Ser o no ser romántico: he aquí la cuestión
Me aventuro a teorizar sobre si estamos sufriendo en Occidente las consecuencias de un revival romántico o si, efectivamente, el romanticismo es esa constante de la que solo se puede librar el ser humano a duras penas y con un tremendo esfuerzo de la voluntad.
Ser o no ser romántico: he aquí la cuestión
1. Recojo la invitación que me lanza mi presidente y amigo Luis Fernando de la Sota, en el número anterior de la revista, para terciar en su cordial polémica con un amigo común, el incombustible director de esta, Emilio Álvarez Frías, sobre el Romanticismo y la aplicación o no de este término a quienes venimos colaborando en estas páginas.

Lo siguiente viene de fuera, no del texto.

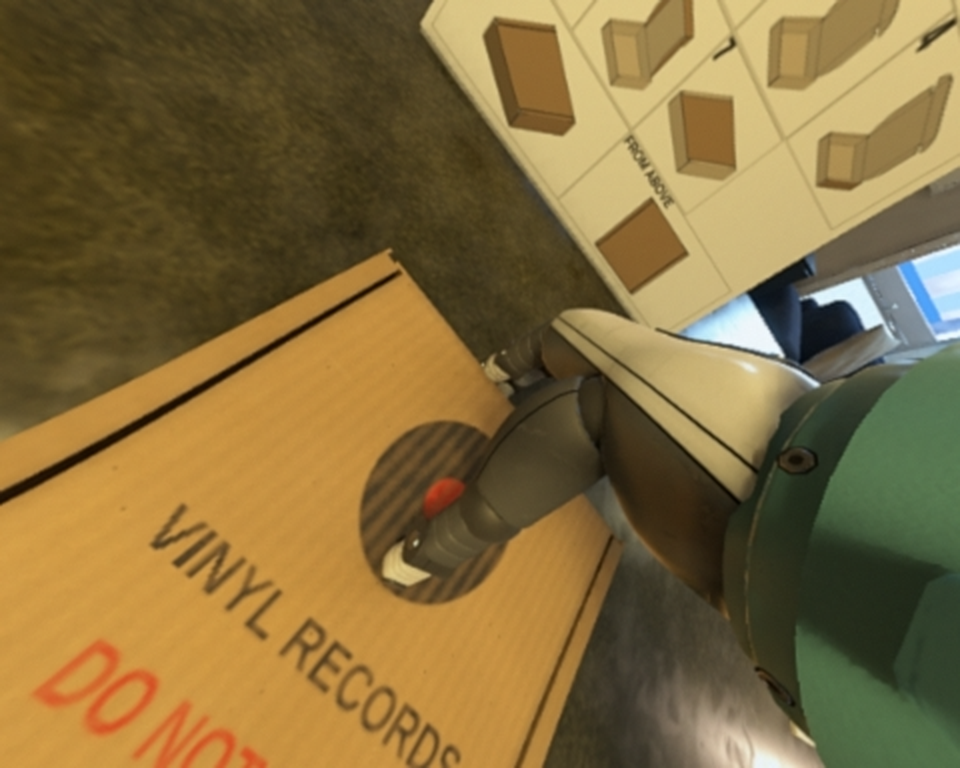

Por supuesto que mi intervención no obedece a que me considere persona más cualificada ni la escribo como profesional de nada; ni, mucho menos, maestro de nadie: humilde profesor de Secundaria en Lengua y Literatura española, aficionado a la historia y a la filosofía, educador de vocación y siempre modesto aprendiz y alumno cuando me hallo frente a personas de la talla de ambos polemizadores y amigos.
A la hora de poner título a esta intervención, se me ocurrió, quizás por el mismo contenido, un parafraseo de Oscar Wilde: La importancia de ser o no ser romántico; no obstante, derivando hacia mi vertiente clasicista, me incliné por plagiar descaradamente a Shakespeare, ya que la cita contenía la palabra cuestión (algo así como problema) en su seno: porque definirse con precisión sobre el Romanticismo, asumir o rechazarlo como definición personal o colectiva encierra un problema de bastante calado.

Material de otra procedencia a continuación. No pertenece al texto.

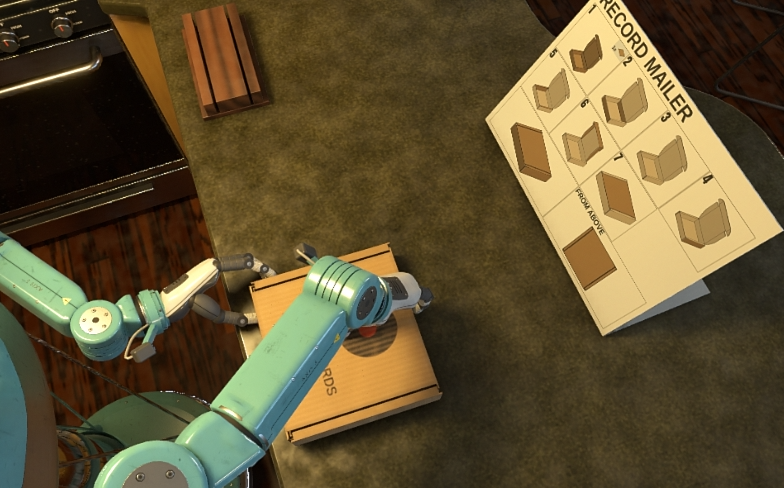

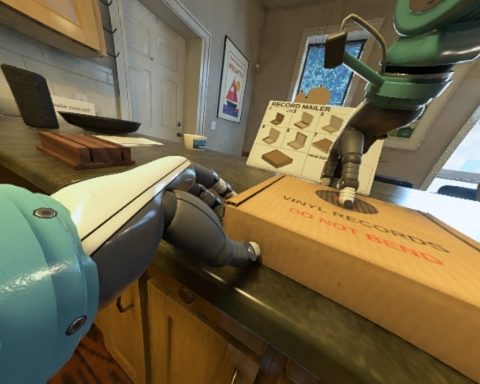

Y ello, en primer lugar, porque la palabra romanticismo es uno de esos términos descontextualizados por completo, capaz de contener numerosas interpretaciones, hasta el punto de haberse convertido en una palabra polisémica; lo mismo ocurre con muchos otros términos, especialmente referidos a lo ideológico, que, sacados de su contexto histórico y de su primitiva acepción, pueden ser entendidos como piropo, como menosprecio, como acusación, como insulto e, incluso, con tintes demonizadores. Claro que, en este caso y conociendo a los amigos protagonistas de la polémica, me apresuro a otorgarle la primera intención de las mencionadas.
2. Debo empezar por reconocer que, durante mi vida profesional al frente de un aula, mantuve cierta antipatía por lo romántico, llevado por mis gustos personales; así se lo aclaraba a priori a mis alumnos de Bachillerato con el fin de que no se dejaran influir por mis fobias y mis filias. Lo cierto es que, cuando me tocaba tratar de Garcilaso de la Vega, de Francisco de Quevedo o de Pedro Salinas, se me hacía la boca agua y encandilaba –eso creo– al auditorio, mientras que, al leer y explicar a Gustavo Adolfo Bécquer o a José de Espronceda, se advertían a la legua cierto desdén y no pocos sarcasmos. La objetividad de un profesor no está reñida con la libertad de cátedra, siempre que se pongan a salvo los conocimientos culturales y quede clara la distancia abismal que existe entre educación y manipulación.
Como Luis Fernando de la Sota, soy adicto a los diccionarios, y, en este caso, no he dejado de acudir a ellos, Así, el de la RAE, en la entrada romántico, cuarta acepción, pone la trilogía de sentimental, generoso y soñador, que no está nada mal. El diccionario de Sinónimos y Antónimos de Espasa cita los de sensiblero, fantástico, enamorado y tierno; adelanto que discrepo rotundamente de los dos supuestos sinónimos del final, pues uno se considera enamorado y, a veces, tierno, pero escasamente romántico. Finalmente, echo mano del diccionario mexicano de Julio de la Canal, que amplía bastante la supuesta sinonimia: idealista, sentimental, sensible, impresionable, iluso, soñador, ideólogo (¿) y visionario.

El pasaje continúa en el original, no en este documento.